The Amended Credit Agreement contains affirmative and negative covenants customarily applicable to senior secured credit facilities, including covenants restricting the ability of the Borrowers and the Subsidiary Guarantors, subject to negotiated exceptions, to incur additional indebtedness and grant additional liens on their assets, engage in mergers or acquisitions or dispose of assets, enter into sale-leaseback transactions, pay dividends or make other distributions, voluntarily prepay other indebtedness, enter into transactions with affiliated persons, make investments, and change the nature of their businesses. In addition, the Amended Credit Agreement requires the Borrowers to maintain certain financial ratios. Certain of these covenants were modified in the Amended Credit Agreement to provide the Company with additional financial flexibility. The Amended Credit Agreement also contains customary representations and warranties and events of default, including payment defaults, breach of representations and warranties, covenant defaults, cross defaults and an event of default upon a change of control of the Company.


If an event of default occurs and is not cured within any applicable grace period or is not waived, the agent would be entitled to take various actions, including the acceleration of amounts due under the outstanding Refinanced Credit Facilities. If the indebtedness under the Amended Credit Agreement were accelerated, the Borrowers and the Subsidiary Guarantors may not have sufficient funds to pay such indebtedness. In that event the lenders would be entitled to enforce their security interests in the collateral securing such indebtedness, which will include substantially all of the assets of the Company and the Subsidiary Guarantors.

The above description of the Refinancing Amendment, including the Amended Credit Agreement, does not purport to be complete and it is qualified in its entirety by reference to the Refinancing Amendment itself, a copy of which is attached to this report as Exhibit 10.1 and is incorporated herein in its entirety by reference.

Item 2.03. Creation of a Direct Financial Obligation or an Obligation under an Off-Balance Sheet Arrangement of a Registrant.
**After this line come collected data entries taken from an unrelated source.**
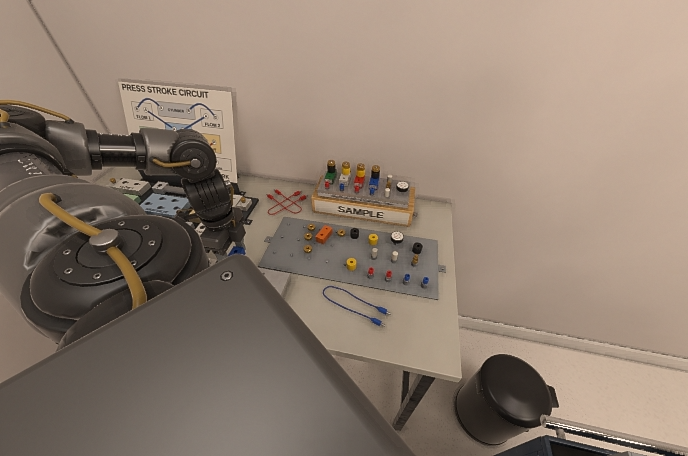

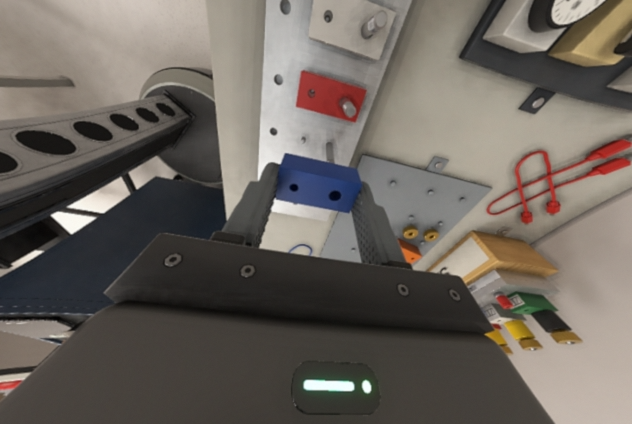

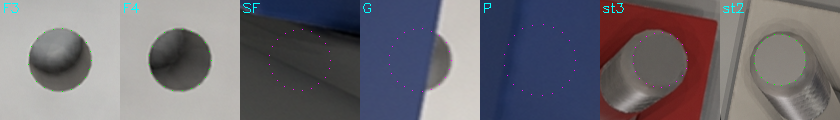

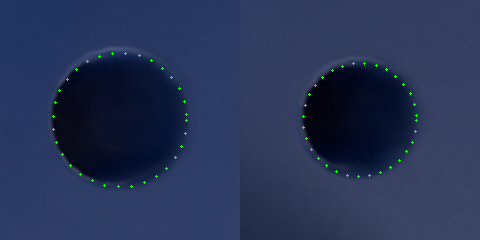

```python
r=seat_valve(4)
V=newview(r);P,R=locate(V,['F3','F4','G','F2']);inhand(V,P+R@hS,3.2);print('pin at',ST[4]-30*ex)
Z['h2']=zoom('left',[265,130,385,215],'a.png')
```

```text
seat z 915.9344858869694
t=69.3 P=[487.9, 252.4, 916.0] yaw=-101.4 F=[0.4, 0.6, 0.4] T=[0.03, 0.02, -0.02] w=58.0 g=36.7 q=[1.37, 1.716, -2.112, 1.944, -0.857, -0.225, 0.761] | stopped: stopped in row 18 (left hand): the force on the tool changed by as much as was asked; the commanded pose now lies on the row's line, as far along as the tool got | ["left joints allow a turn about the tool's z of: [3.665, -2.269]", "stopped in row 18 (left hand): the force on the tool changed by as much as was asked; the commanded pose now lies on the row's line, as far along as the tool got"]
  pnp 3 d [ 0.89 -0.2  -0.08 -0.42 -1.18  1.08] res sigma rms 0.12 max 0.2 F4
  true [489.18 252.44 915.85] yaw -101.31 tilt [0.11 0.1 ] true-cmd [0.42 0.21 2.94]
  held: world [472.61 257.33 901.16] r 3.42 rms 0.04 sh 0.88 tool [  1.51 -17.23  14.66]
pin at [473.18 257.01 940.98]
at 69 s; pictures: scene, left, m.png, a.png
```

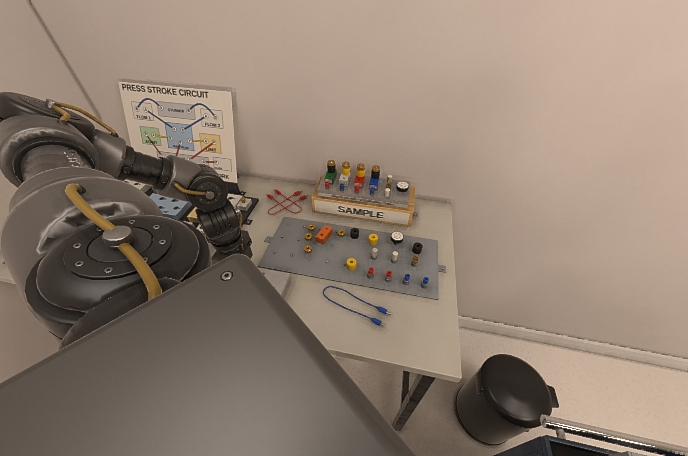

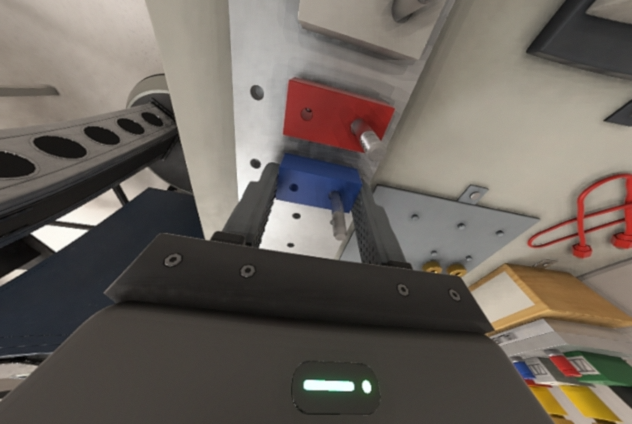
The information provided in Item 1.01 is incorporated herein by reference.

 

Item 9.01.

Financial Statements and Exhibits.

(d) Exhibits.

 

Exhibit

Number

  

Description

10.1    Refinancing Amendment No. 1, dated as of December 17, 2018, to the Amended and Restated Credit and Guaranty Agreement dated as of October 3, 2017.


SIGNATURES

Pursuant to the requirements of the Securities Exchange Act of 1934, the registrant has duly caused this report to be signed on its behalf by the undersigned hereunto duly authorized.

 

Date: December 17, 2018     HOLOGIC, INC.